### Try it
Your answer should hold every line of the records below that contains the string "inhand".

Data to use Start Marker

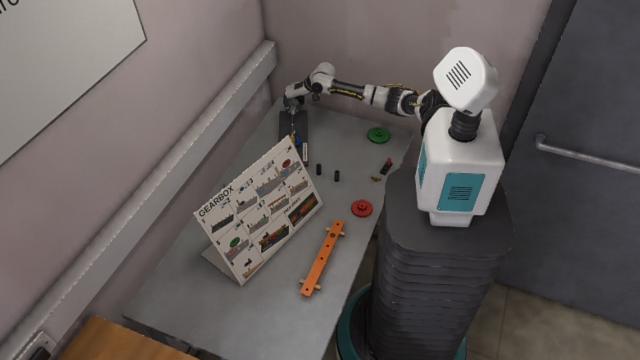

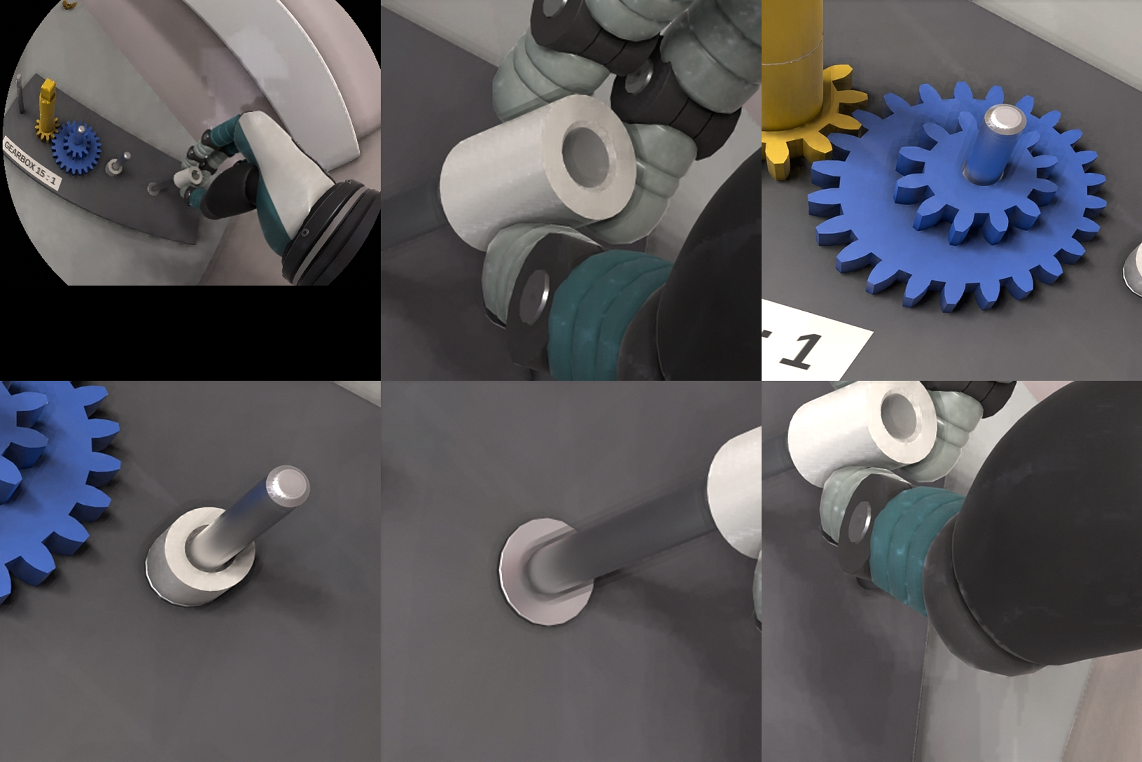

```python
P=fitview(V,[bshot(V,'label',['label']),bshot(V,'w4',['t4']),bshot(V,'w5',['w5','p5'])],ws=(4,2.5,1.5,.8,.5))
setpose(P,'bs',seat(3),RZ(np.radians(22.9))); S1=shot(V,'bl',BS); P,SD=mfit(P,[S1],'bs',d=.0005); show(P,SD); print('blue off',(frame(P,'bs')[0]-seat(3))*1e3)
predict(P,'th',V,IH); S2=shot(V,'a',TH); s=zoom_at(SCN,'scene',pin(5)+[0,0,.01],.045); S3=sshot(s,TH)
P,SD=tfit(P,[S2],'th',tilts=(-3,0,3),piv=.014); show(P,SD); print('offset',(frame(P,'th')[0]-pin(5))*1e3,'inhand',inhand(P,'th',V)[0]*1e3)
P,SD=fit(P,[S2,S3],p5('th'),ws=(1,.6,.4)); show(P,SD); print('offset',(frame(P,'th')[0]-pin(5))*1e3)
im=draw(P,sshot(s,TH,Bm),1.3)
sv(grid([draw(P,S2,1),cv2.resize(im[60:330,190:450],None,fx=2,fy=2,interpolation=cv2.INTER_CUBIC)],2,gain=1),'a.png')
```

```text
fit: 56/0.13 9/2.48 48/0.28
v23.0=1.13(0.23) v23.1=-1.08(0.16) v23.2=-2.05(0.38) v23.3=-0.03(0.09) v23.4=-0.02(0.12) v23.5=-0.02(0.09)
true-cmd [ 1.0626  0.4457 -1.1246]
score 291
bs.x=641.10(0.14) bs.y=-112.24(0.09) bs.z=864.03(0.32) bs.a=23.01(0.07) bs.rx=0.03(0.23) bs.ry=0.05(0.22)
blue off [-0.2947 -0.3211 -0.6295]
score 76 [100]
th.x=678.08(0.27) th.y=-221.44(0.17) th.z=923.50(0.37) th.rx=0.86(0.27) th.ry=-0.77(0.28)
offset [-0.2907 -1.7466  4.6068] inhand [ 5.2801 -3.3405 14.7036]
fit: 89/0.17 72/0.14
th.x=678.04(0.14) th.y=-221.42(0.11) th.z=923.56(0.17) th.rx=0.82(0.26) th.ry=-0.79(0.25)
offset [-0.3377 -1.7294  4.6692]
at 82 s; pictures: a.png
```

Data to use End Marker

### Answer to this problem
P,SD=tfit(P,[S2],'th',tilts=(-3,0,3),piv=.014); show(P,SD); print('offset',(frame(P,'th')[0]-pin(5))*1e3,'inhand',inhand(P,'th',V)[0]*1e3)
offset [-0.2907 -1.7466  4.6068] inhand [ 5.2801 -3.3405 14.7036]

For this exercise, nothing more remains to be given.